The Ever-Changing American Dream: The Labor History Behind Modern Racial Tensions

The labor market inequalities we see in the United States today are rooted in the way economic security has historically been made available for White workers at the expense of Black workers. 

guest article for Labor Press, access it here

As layoff whispers grow and inflation remains high, the uncertainty of whether American workers will have a job that pays enough to survive is fueling a resurgence of unions, which have the highest approval rating by the American public since 1965, according to a recent Gallup poll.

In Work in Black and White: Striving for the American Dream, a recently published book by the Russell Sage Foundation that I co-authored alongside Dr. Caroline Hanley, we unpack the labor history behind modern racial tensions and expose fault lines in the American Dream. Large swaths of Americans understand economic insecurity in opposition to a nostalgic and romanticized view of the post-World War II period—a time of high living standards, low inequality, and widespread opportunity.
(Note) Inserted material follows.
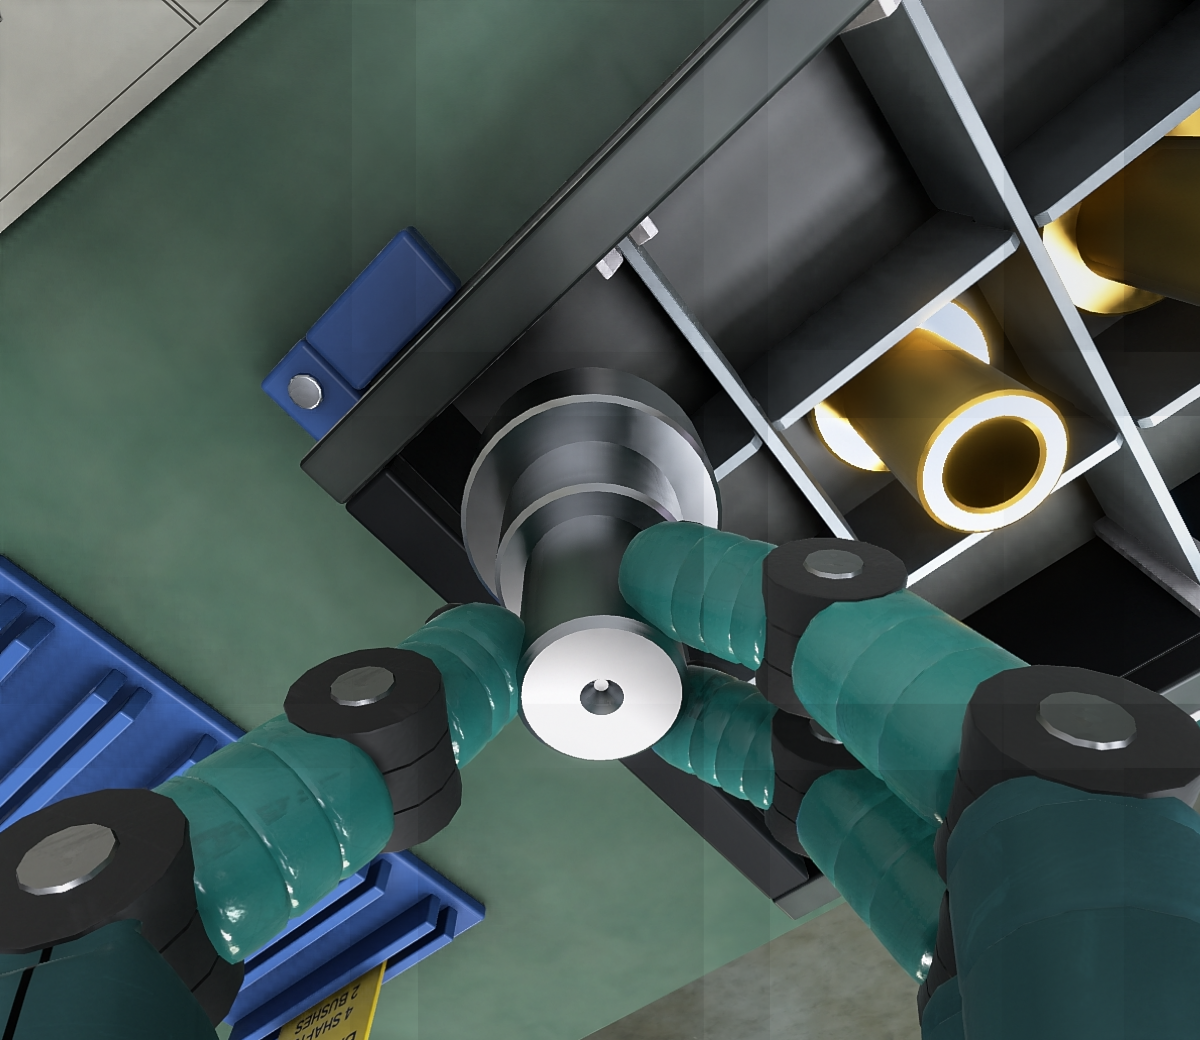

But the perception of the postwar period as the heyday of American labor, requires erasing the experiences of non-White workers. 

Our research found that many workers, both Black and White, are living an American nightmare—unending anxiety grounded in the reality of profound economic instability. As a nation, how tightly we hold onto the promise of the American Dream despite rising economic insecurity will define this generation. As unions fight for a living wage, they must reconcile the reality that a good job is only good as long as you have it.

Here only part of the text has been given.